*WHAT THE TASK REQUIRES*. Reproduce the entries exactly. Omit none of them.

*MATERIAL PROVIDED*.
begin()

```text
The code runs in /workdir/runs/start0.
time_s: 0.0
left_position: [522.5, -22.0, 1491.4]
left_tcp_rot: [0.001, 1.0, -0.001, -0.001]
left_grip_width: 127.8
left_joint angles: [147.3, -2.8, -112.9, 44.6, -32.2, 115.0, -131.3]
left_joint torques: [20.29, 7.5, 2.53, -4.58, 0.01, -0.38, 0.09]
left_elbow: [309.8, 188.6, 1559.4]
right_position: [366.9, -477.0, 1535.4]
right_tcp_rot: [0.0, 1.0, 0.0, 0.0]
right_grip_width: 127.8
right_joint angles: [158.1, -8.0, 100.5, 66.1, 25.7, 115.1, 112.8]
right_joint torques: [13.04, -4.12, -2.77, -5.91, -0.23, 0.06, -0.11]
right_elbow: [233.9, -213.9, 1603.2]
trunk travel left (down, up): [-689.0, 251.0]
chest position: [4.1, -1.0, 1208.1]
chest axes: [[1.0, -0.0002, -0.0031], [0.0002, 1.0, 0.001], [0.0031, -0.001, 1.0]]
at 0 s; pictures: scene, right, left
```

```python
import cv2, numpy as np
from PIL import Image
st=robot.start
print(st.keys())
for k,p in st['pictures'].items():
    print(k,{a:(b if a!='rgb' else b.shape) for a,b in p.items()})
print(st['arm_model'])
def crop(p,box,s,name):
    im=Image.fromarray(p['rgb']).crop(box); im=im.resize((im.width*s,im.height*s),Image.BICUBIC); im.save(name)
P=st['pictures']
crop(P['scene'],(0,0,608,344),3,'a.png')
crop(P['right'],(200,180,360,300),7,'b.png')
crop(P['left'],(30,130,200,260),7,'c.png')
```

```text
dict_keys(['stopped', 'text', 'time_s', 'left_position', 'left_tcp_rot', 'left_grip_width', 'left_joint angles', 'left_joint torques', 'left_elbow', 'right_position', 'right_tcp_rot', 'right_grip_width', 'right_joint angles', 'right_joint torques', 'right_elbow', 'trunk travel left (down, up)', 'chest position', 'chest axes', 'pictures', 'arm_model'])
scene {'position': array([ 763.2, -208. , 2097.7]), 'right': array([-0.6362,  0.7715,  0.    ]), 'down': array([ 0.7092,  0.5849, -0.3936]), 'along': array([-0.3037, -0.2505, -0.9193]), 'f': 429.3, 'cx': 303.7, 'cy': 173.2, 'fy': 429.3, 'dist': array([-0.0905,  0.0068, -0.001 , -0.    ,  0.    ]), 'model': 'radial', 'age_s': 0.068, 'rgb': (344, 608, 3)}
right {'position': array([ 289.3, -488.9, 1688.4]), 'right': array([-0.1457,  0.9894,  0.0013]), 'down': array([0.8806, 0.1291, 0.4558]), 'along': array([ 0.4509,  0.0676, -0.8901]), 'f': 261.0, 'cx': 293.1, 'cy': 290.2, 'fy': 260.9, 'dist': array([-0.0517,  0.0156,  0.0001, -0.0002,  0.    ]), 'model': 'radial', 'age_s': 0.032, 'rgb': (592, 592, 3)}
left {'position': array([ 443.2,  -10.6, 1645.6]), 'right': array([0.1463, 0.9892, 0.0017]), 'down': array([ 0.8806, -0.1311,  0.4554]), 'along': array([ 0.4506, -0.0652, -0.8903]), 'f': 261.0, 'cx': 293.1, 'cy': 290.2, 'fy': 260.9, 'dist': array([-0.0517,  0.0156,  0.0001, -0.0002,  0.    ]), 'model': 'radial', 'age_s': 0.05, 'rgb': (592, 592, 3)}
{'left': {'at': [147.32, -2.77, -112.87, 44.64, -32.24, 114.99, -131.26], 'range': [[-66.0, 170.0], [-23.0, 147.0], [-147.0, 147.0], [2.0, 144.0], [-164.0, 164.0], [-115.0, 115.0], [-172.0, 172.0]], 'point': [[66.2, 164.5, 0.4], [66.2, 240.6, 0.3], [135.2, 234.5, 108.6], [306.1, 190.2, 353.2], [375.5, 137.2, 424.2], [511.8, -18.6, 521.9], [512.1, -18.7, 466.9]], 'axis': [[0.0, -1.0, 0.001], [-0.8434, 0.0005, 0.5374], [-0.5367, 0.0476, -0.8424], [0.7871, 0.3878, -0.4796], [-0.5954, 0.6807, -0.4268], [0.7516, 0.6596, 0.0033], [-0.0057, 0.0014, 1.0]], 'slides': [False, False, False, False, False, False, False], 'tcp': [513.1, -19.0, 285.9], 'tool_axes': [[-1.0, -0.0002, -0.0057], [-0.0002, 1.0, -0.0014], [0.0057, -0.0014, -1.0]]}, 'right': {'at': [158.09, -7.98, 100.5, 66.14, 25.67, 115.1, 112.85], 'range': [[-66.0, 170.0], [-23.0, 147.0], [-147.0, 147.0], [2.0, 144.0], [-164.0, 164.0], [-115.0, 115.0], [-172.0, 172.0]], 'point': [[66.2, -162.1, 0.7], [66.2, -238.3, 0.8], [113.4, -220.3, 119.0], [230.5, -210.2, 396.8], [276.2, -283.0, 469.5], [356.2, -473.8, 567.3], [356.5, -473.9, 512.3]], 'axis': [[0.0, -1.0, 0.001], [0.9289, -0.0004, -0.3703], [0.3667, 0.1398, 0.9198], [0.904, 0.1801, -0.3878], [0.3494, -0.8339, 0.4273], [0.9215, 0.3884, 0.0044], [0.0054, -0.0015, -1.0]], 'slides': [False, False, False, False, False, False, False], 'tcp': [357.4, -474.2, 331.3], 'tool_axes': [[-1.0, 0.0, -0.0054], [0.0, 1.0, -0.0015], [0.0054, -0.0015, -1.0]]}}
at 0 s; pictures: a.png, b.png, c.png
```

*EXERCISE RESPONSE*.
begin()

```text
The code runs in /workdir/runs/start0.
time_s: 0.0
left_position: [522.5, -22.0, 1491.4]
left_tcp_rot: [0.001, 1.0, -0.001, -0.001]
left_grip_width: 127.8
left_joint angles: [147.3, -2.8, -112.9, 44.6, -32.2, 115.0, -131.3]
left_joint torques: [20.29, 7.5, 2.53, -4.58, 0.01, -0.38, 0.09]
left_elbow: [309.8, 188.6, 1559.4]
right_position: [366.9, -477.0, 1535.4]
right_tcp_rot: [0.0, 1.0, 0.0, 0.0]
right_grip_width: 127.8
right_joint angles: [158.1, -8.0, 100.5, 66.1, 25.7, 115.1, 112.8]
right_joint torques: [13.04, -4.12, -2.77, -5.91, -0.23, 0.06, -0.11]
right_elbow: [233.9, -213.9, 1603.2]
trunk travel left (down, up): [-689.0, 251.0]
chest position: [4.1, -1.0, 1208.1]
chest axes: [[1.0, -0.0002, -0.0031], [0.0002, 1.0, 0.001], [0.0031, -0.001, 1.0]]
at 0 s; pictures: scene, right, left
```

```python
import cv2, numpy as np
from PIL import Image
st=robot.start
print(st.keys())
for k,p in st['pictures'].items():
    print(k,{a:(b if a!='rgb' else b.shape) for a,b in p.items()})
print(st['arm_model'])
def crop(p,box,s,name):
    im=Image.fromarray(p['rgb']).crop(box); im=im.resize((im.width*s,im.height*s),Image.BICUBIC); im.save(name)
P=st['pictures']
crop(P['scene'],(0,0,608,344),3,'a.png')
crop(P['right'],(200,180,360,300),7,'b.png')
crop(P['left'],(30,130,200,260),7,'c.png')
```

```text
dict_keys(['stopped', 'text', 'time_s', 'left_position', 'left_tcp_rot', 'left_grip_width', 'left_joint angles', 'left_joint torques', 'left_elbow', 'right_position', 'right_tcp_rot', 'right_grip_width', 'right_joint angles', 'right_joint torques', 'right_elbow', 'trunk travel left (down, up)', 'chest position', 'chest axes', 'pictures', 'arm_model'])
scene {'position': array([ 763.2, -208. , 2097.7]), 'right': array([-0.6362,  0.7715,  0.    ]), 'down': array([ 0.7092,  0.5849, -0.3936]), 'along': array([-0.3037, -0.2505, -0.9193]), 'f': 429.3, 'cx': 303.7, 'cy': 173.2, 'fy': 429.3, 'dist': array([-0.0905,  0.0068, -0.001 , -0.    ,  0.    ]), 'model': 'radial', 'age_s': 0.068, 'rgb': (344, 608, 3)}
right {'position': array([ 289.3, -488.9, 1688.4]), 'right': array([-0.1457,  0.9894,  0.0013]), 'down': array([0.8806, 0.1291, 0.4558]), 'along': array([ 0.4509,  0.0676, -0.8901]), 'f': 261.0, 'cx': 293.1, 'cy': 290.2, 'fy': 260.9, 'dist': array([-0.0517,  0.0156,  0.0001, -0.0002,  0.    ]), 'model': 'radial', 'age_s': 0.032, 'rgb': (592, 592, 3)}
left {'position': array([ 443.2,  -10.6, 1645.6]), 'right': array([0.1463, 0.9892, 0.0017]), 'down': array([ 0.8806, -0.1311,  0.4554]), 'along': array([ 0.4506, -0.0652, -0.8903]), 'f': 261.0, 'cx': 293.1, 'cy': 290.2, 'fy': 260.9, 'dist': array([-0.0517,  0.0156,  0.0001, -0.0002,  0.    ]), 'model': 'radial', 'age_s': 0.05, 'rgb': (592, 592, 3)}
{'left': {'at': [147.32, -2.77, -112.87, 44.64, -32.24, 114.99, -131.26], 'range': [[-66.0, 170.0], [-23.0, 147.0], [-147.0, 147.0], [2.0, 144.0], [-164.0, 164.0], [-115.0, 115.0], [-172.0, 172.0]], 'point': [[66.2, 164.5, 0.4], [66.2, 240.6, 0.3], [135.2, 234.5, 108.6], [306.1, 190.2, 353.2], [375.5, 137.2, 424.2], [511.8, -18.6, 521.9], [512.1, -18.7, 466.9]], 'axis': [[0.0, -1.0, 0.001], [-0.8434, 0.0005, 0.5374], [-0.5367, 0.0476, -0.8424], [0.7871, 0.3878, -0.4796], [-0.5954, 0.6807, -0.4268], [0.7516, 0.6596, 0.0033], [-0.0057, 0.0014, 1.0]], 'slides': [False, False, False, False, False, False, False], 'tcp': [513.1, -19.0, 285.9], 'tool_axes': [[-1.0, -0.0002, -0.0057], [-0.0002, 1.0, -0.0014], [0.0057, -0.0014, -1.0]]}, 'right': {'at': [158.09, -7.98, 100.5, 66.14, 25.67, 115.1, 112.85], 'range': [[-66.0, 170.0], [-23.0, 147.0], [-147.0, 147.0], [2.0, 144.0], [-164.0, 164.0], [-115.0, 115.0], [-172.0, 172.0]], 'point': [[66.2, -162.1, 0.7], [66.2, -238.3, 0.8], [113.4, -220.3, 119.0], [230.5, -210.2, 396.8], [276.2, -283.0, 469.5], [356.2, -473.8, 567.3], [356.5, -473.9, 512.3]], 'axis': [[0.0, -1.0, 0.001], [0.9289, -0.0004, -0.3703], [0.3667, 0.1398, 0.9198], [0.904, 0.1801, -0.3878], [0.3494, -0.8339, 0.4273], [0.9215, 0.3884, 0.0044], [0.0054, -0.0015, -1.0]], 'slides': [False, False, False, False, False, False, False], 'tcp': [357.4, -474.2, 331.3], 'tool_axes': [[-1.0, 0.0, -0.0054], [0.0, 1.0, -0.0015], [0.0054, -0.0015, -1.0]]}}
at 0 s; pictures: a.png, b.png, c.png
```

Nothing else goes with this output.